Thanks for comments on choosing a matrix library.  I also apologize if this question has been repeated a million times, but these sorts of things change often and the answer is unclear to me: What is the current wisdom on standardization of some sort of LAPACK replacement that is compatible with boost::ublas?

Again, my goal is to provide people C++ as an alternative to matlab/fortran with the most standard and supported routines possible.  I am not sure I completely need LAPACK functionality, but definetely need it to do: inversions, cholesky, solving non-triangular linear systems, and solving eigensystems.  My matricies won't be enormous or necessarily structured/sparse, so I would rather have an emerging standard than a perfect library.  It looks like most things refer to: http://www.crystalclearsoftware.com/cgi-bin/boost_wiki/wiki.pl?Effective_UBLAS  Others talk about "bindings" library?  Are any of these safe, on their way towards good industry adoption, nicely compatible with the current boost release, etc.?

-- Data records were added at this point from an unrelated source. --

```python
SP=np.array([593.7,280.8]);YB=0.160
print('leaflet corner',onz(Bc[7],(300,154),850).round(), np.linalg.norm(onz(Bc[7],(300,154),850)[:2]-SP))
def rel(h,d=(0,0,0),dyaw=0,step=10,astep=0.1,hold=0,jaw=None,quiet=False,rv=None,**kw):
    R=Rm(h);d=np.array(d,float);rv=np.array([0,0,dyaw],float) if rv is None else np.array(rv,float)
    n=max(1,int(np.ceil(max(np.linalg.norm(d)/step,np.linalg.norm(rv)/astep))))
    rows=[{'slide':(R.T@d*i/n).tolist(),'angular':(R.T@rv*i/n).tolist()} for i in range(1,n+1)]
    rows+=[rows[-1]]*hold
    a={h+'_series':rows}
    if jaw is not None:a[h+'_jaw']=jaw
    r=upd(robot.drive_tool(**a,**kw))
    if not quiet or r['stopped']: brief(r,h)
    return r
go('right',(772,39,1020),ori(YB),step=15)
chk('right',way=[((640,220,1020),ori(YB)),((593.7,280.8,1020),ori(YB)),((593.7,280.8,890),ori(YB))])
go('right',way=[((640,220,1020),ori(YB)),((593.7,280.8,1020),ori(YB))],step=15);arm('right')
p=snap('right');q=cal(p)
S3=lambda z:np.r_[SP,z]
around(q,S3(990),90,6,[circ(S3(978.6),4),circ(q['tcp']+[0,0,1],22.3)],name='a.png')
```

As another item, has anyone done a nice implementation of stencils in boost::ublas?  Or are there any nice libraries for matrix initalizaiton/etc.?  Any other utility libraries around this that people can think might help me.

Thanks for your help.  It looks like boost is well on its way to providing a simple and standard answer to all these questions, and I look forward to coding libraries in a modern language.